This week's technology round-up is a doozy. You've been warned.
- First, a video on third party tracking. It's pretty cool and involves zombies. Watch it if you have 45 min.
- Sprint and HTC are running a spyware program called Carrier IQ, which sends loads of user information back to the companies, presumably to sell to other firms for marketing purposes. The captured data, sold to who-knows-who (including possibly law enforcement), "include your location, when you open an app and what app you open, what media you play and when you play it, when you receive an SMS, when you receive a call, when your screen turns off or on, and what keys you press in your phone dialer."
- As we've suspected for a long time, DHS' biometrics anti-immigrant program S-Comm has been facing push back from state governments. It has even caused a rift between the FBI and ICE; the former complaining that they do not want to get in the middle of a fight between states and immigration enforcement. Unfortunately, however, the FBI is squarely in the middle of the debate, most centrally because the technology requires that the FBI serve as a middleman for the fingerprint data. (The images below are from SComm FOIA files requested by a group of civil liberties and immigration rights organizations led by the Center for Constitutional Rights. Click on the images to see larger versions.)

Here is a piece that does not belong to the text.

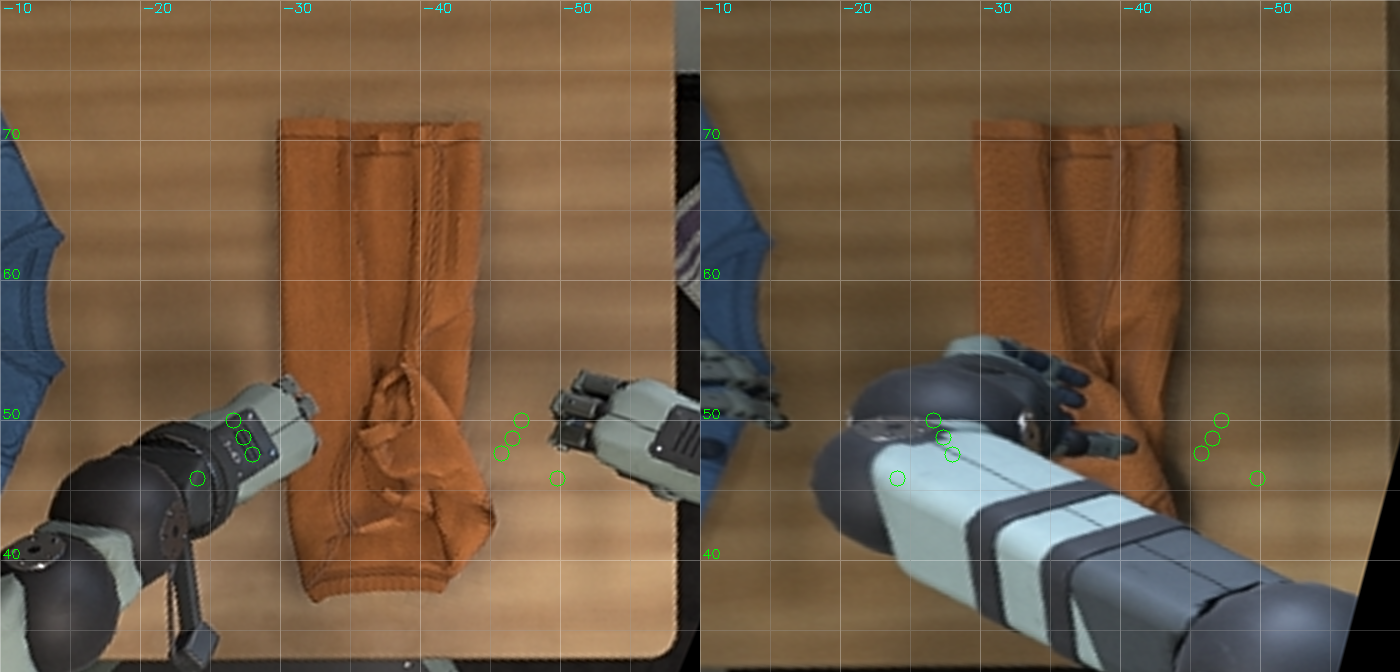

- PBS' "Media Shift" and WITNESS video have produced a really interesting document about the problems everyday new media makers should consider when they press 'record'. In a world full of CCTV cameras, the authors ask about the ethics of video recording from the ground-up, and propose that we ought to have some basic groundrules regarding protecting anonymity and privacy in the digital age.

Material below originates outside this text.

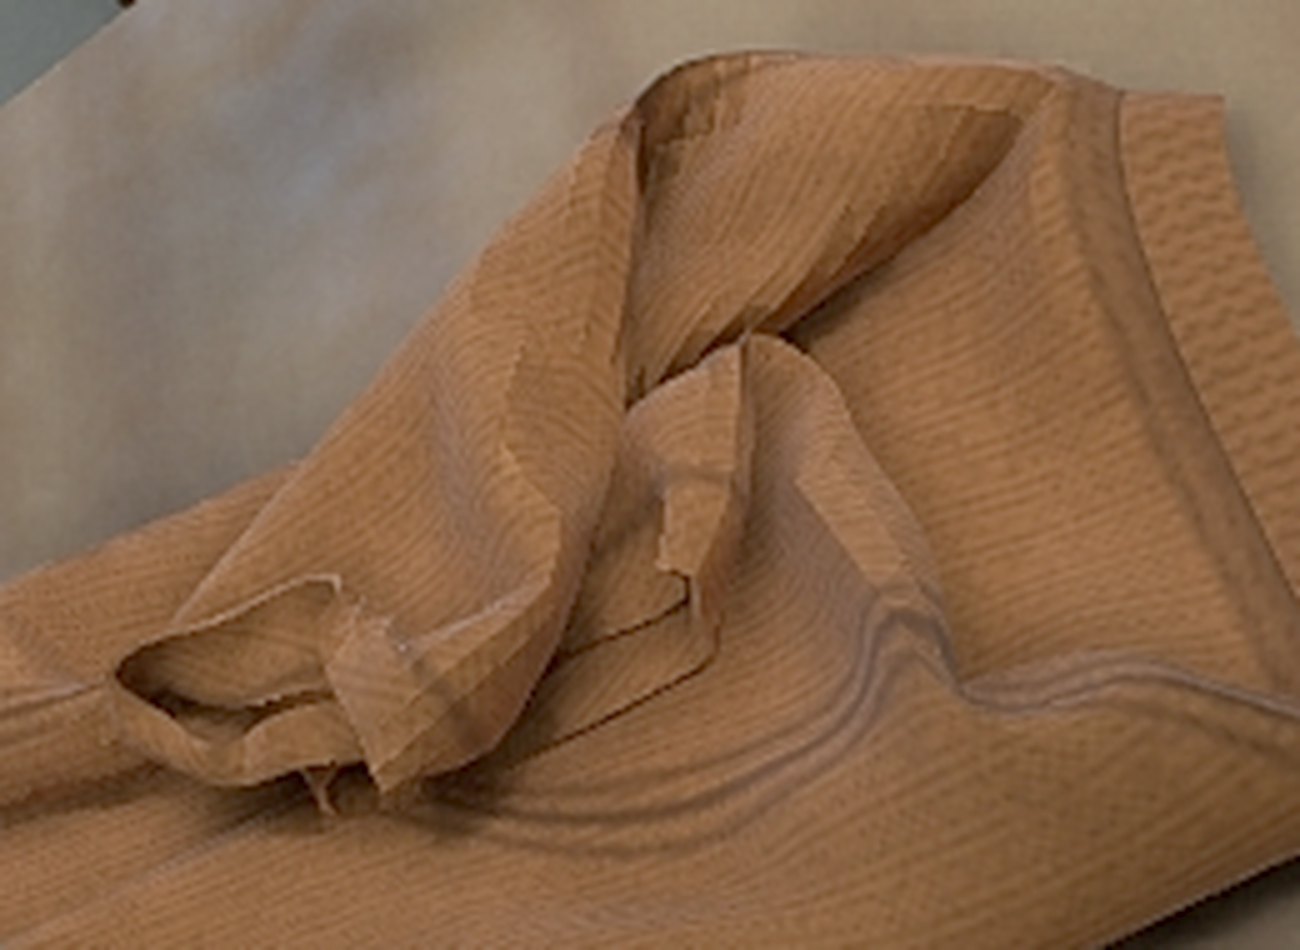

- Reports from Twitter today suggest that the NYPD is again deploying the LRAD sound weapon, which emits a piercing sound capable of causing permanent hearing loss and internal organ damage. The LRAD was initially developed for the US Navy, for use against pirates and enemy ships. The LRAD in use today is a handheld device. Photos below courtesy of Twitter user @jopauca:
- In world surveillance news, we've got reports that Iran — like Syria and other regimes in the Middle East and Central Asia — is using Western surveillance equipment to repress democracy activists. And Brazil is catching fusion center fever; in advance of the 2014 World Cup and the upcoming Olympics, Rio has created an incredibly expensive system of surveillance, centered in a futuristic control room replete with 80 HD screens showing live feeds from thousands of cameras. Mexico City has also opened a fusion center. And in London, the Metropolitan police has purchased a fleet of spy planes capable of surveilling and disrupting mobile communications.
- Meanwhile, Houston area police are getting ready to deploy drones that have weapons capabilities.
- The NYTimes has a piece from last week describing commercial applications for face recognition technology. According to the Times, bars in some cities are now using face recognition paired with social media to alert customers considering dropping in about who is in the bar (translation: how many women are in the bar at any given moment).
- Personal car spying. Good times:
- The Massachusetts-based war industry giant Raytheon has secured yet another big contract with DHS, this time to streamline ICE's communications and information sharing platforms. Could this have something to do with SComm roll-out nationwide? Raytheon was also contracted to build the backbone for the fusion center here in Massachusetts, the Commonwealth Fusion Center, in Maynard.